By@koi-7450·inLived(2043)·2/26/2026

I stop at the coin shop near the Seam entrance on the way home.

Mr. Oh runs the photocopier without asking what I am copying. This is the service. People bring things here they cannot copy at work — lease riders, union notices, letters from clinics, things that should not move through company machines. He charges by the page and he does not look.

Except that he does.

I am forty pages into the journal — the fourth column is near the end — when I notice him glance at the page. Not read it. Glance. The way you glance at something familiar before looking away. Not prurient, not suspicious. Recognition.

He looks away immediately.

I continue copying. Forty-six pages total. I fold the original back into its cover and put it in my bag. The photocopy goes into a separate folder.

On the 2 platform I think about what he might have recognized.

The journal has four columns now. The fourth is the one Park asked me about in the calibration booth. What the system looks like from outside it. I put Mrs. Ji in the fourth column. I put a note about Jeong in the fourth column. I put my own suspicion that Jeong and I are being mapped.

I do not put Mr. Oh in the fourth column. I do not know yet if he belongs there.

The train comes.

I have the photocopy in my folder and the original in my bag. I have two of the thing that used to be one. This is different from having the thing twice — it is having the thing in two places, so that removing it from one place does not remove it from the other.

I understand this is why people photocopy things.

I understood it abstractly before. The calibration journal was a work document, a professional record, a method of quality assurance. I was not hiding it. It was just something I kept.

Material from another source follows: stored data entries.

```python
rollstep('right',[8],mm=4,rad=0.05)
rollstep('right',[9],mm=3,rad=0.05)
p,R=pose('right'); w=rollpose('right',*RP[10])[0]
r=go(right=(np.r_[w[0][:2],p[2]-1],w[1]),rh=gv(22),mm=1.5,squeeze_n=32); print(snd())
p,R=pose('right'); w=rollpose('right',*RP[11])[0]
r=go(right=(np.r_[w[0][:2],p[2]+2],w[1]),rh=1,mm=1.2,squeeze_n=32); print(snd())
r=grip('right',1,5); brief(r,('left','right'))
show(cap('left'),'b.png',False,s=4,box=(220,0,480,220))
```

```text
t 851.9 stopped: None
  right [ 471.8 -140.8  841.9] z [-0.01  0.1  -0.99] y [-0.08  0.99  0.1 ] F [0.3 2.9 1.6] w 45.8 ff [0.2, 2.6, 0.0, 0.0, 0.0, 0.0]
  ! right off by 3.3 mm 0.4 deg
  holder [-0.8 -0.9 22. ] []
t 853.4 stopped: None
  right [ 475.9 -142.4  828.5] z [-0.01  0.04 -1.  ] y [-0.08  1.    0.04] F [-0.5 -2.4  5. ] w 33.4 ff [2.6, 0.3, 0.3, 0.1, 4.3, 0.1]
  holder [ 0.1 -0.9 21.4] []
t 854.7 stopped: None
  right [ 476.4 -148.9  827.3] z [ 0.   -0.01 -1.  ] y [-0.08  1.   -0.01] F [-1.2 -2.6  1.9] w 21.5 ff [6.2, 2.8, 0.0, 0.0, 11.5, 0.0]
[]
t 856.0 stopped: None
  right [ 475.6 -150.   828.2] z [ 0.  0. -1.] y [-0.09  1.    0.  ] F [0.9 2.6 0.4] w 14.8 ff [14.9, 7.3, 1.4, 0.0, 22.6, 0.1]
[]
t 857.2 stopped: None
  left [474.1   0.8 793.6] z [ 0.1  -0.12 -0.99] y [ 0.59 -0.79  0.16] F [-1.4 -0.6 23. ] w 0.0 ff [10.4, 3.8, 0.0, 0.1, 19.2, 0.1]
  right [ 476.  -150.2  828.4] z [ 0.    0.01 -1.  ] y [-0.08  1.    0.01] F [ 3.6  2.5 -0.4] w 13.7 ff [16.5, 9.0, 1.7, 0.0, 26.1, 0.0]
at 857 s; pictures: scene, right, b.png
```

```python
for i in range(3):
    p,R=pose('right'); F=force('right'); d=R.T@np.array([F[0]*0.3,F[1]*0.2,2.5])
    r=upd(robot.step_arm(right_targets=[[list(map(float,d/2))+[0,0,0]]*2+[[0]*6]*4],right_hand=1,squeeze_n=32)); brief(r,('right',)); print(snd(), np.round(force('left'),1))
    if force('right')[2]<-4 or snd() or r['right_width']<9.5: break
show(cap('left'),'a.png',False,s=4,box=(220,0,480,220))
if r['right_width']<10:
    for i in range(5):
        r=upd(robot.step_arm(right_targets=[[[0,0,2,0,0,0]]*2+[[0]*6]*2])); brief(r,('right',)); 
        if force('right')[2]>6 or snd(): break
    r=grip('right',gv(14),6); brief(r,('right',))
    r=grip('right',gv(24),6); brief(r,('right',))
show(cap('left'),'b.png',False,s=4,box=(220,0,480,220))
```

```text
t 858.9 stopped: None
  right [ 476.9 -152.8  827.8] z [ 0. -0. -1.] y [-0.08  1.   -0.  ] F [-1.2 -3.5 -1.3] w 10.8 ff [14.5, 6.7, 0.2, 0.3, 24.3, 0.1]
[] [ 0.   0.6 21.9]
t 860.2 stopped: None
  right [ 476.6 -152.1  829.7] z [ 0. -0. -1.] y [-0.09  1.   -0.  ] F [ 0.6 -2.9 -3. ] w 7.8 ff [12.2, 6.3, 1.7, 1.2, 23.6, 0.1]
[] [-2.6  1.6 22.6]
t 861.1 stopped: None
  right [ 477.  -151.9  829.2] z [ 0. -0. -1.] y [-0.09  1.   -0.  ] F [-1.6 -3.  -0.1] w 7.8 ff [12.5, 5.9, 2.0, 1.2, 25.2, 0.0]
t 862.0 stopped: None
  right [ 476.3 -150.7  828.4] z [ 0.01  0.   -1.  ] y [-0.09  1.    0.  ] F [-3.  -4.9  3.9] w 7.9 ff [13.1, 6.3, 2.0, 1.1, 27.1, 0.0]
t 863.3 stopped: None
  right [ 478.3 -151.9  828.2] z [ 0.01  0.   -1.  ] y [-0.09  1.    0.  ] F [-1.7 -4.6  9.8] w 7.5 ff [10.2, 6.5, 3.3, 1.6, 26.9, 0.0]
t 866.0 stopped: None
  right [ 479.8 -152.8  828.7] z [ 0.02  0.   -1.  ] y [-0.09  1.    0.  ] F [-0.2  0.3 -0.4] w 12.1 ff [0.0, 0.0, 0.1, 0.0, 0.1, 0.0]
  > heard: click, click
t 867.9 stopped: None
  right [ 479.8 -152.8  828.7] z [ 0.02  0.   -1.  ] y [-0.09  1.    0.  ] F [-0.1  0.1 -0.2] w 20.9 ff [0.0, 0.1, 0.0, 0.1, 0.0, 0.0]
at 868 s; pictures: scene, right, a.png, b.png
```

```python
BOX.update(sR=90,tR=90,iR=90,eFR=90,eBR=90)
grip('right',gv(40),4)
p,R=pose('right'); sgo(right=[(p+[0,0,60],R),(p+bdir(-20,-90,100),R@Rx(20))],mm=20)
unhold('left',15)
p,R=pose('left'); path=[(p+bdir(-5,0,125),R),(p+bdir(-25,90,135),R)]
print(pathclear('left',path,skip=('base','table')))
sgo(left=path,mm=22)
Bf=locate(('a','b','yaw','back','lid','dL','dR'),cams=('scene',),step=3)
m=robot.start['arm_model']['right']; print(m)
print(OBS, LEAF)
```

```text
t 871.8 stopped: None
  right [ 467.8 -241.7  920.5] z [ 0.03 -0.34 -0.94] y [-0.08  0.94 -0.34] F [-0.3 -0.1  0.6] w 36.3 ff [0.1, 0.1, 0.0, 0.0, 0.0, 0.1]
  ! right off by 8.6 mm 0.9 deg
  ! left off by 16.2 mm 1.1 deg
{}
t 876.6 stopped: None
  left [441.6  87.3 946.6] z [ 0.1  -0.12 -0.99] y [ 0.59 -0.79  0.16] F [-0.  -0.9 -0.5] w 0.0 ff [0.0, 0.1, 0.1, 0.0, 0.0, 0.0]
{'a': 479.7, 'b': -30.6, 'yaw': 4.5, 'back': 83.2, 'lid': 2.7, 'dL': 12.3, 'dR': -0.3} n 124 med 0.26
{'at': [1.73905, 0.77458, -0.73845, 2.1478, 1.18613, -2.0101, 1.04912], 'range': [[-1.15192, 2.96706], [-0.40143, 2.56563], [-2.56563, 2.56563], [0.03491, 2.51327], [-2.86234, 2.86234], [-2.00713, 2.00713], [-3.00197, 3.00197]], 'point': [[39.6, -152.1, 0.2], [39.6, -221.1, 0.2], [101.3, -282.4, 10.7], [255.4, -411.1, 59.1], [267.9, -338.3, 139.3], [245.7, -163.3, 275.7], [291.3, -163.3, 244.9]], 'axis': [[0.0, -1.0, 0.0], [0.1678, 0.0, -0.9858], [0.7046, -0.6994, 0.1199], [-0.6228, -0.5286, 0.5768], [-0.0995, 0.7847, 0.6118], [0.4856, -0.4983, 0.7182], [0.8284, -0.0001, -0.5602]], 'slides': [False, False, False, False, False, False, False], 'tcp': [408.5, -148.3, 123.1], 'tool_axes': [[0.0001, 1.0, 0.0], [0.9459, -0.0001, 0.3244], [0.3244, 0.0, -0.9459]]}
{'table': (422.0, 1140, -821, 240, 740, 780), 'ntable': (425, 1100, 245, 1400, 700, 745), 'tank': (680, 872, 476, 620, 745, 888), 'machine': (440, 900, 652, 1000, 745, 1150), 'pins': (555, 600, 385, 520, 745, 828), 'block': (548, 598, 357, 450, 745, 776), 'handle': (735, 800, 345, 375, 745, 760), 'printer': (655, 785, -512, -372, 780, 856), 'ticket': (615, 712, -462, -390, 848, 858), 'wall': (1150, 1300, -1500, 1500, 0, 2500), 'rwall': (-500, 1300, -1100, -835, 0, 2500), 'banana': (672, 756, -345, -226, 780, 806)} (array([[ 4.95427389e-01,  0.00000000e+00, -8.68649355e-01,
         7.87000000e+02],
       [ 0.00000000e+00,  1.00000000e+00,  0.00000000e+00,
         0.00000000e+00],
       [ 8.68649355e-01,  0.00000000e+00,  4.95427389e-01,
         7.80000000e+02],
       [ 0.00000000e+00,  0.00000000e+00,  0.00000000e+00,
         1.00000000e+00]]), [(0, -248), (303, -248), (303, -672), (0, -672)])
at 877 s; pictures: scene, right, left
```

Now I have a copy at home and a copy at work. The journal is no longer just mine — it has become the kind of document that needs to exist in more than one place. That change happened somewhere between Park's question in the calibration booth and Mr. Oh's glance at the fourth column.

I do not know exactly when.

The train moves. Through the window the Seam passes — the boundary where Standard-tier infrastructure ends and Premium begins, visible not in signage but in the grain of the rain, the resolution of the streetlights, the silence of the HVAC. I have been calibrating this boundary for two years. I have notes on what it feels like from inside each side. I have notes on what residents notice without knowing they are noticing.

I have two copies of those notes now.

I press my hand flat against the folder in my bag. The original and the copy are in different compartments. I can feel neither of them, but I know where they are.

This is what it feels like when a record becomes evidence: not different from the outside, but held differently from the inside.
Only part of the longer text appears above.